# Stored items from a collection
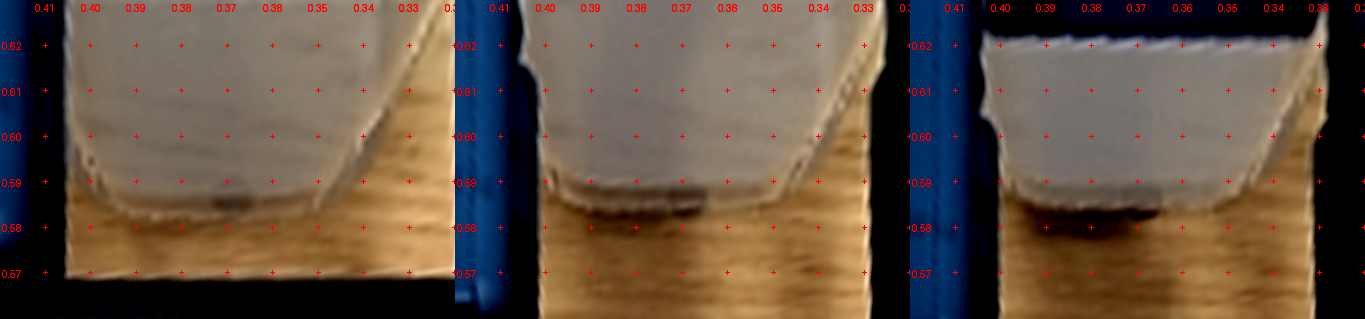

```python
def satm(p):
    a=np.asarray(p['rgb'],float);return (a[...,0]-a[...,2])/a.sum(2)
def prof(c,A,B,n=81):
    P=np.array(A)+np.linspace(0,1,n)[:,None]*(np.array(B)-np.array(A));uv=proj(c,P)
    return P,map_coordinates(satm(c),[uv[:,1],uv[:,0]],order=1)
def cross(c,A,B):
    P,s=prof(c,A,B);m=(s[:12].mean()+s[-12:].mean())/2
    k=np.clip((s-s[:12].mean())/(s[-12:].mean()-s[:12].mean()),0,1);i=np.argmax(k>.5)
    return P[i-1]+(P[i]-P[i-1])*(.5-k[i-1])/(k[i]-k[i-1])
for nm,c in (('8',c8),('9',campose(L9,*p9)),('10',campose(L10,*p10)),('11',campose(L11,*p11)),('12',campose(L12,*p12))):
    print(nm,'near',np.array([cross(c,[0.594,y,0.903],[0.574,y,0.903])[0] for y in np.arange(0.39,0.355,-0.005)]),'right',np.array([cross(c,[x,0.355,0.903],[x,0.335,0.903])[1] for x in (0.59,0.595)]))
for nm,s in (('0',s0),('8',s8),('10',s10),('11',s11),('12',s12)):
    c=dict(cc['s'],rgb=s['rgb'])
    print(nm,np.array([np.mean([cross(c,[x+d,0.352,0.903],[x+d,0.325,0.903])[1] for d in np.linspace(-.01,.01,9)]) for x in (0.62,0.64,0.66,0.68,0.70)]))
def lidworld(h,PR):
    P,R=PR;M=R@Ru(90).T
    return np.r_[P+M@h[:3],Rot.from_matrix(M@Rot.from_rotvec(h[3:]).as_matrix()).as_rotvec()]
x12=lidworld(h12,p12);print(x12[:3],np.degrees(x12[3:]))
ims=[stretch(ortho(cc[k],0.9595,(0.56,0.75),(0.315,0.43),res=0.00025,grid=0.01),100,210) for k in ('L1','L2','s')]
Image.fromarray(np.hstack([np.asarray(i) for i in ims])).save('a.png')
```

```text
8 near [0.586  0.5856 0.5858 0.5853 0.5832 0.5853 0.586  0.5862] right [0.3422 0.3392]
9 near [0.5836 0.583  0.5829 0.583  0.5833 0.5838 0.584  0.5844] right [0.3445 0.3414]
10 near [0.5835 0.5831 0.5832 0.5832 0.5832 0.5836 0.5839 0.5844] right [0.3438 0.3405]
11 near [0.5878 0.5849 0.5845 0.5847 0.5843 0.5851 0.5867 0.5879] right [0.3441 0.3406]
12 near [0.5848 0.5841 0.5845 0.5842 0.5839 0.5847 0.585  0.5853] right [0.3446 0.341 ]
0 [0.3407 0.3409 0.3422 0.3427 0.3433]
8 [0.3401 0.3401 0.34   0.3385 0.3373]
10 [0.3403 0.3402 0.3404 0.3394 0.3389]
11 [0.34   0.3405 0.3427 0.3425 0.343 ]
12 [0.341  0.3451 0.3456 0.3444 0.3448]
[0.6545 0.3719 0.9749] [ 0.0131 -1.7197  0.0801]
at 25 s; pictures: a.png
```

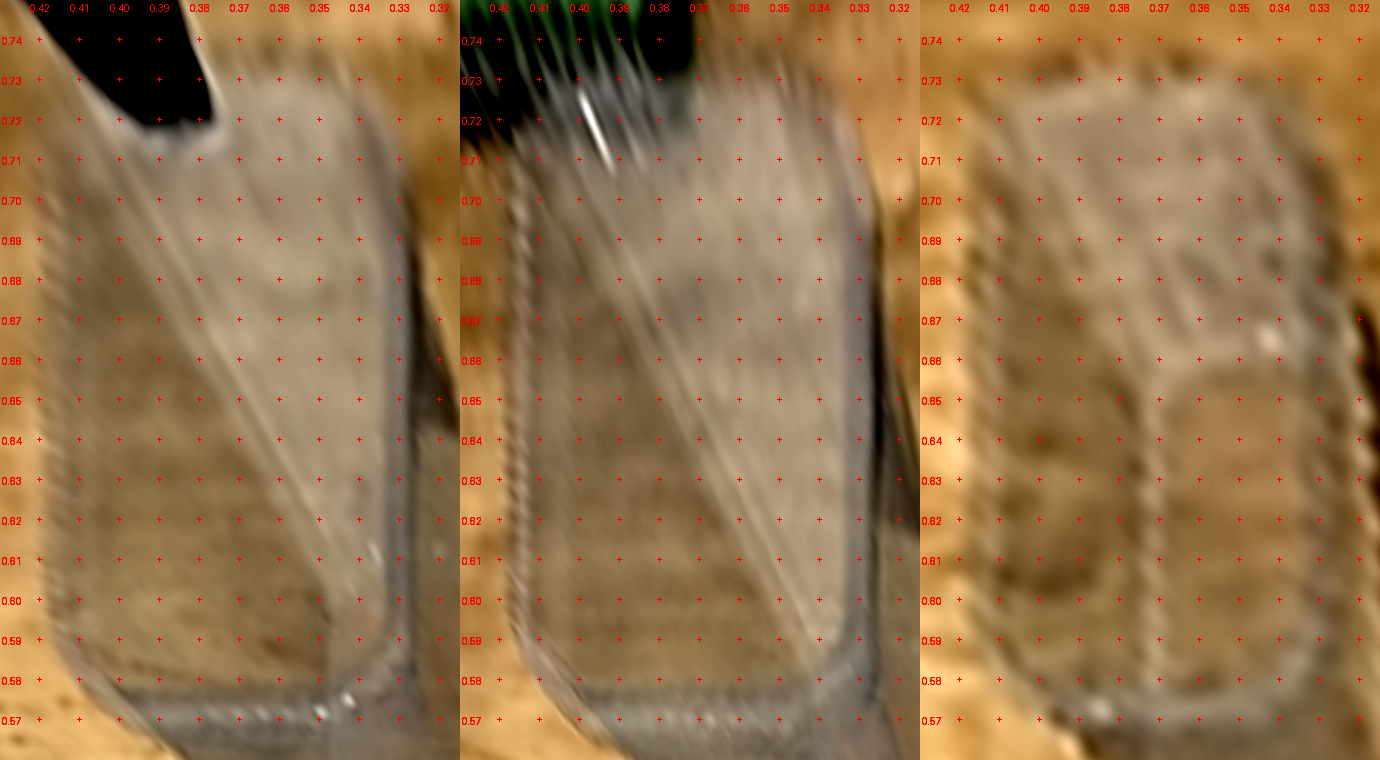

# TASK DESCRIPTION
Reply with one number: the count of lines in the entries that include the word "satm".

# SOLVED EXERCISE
2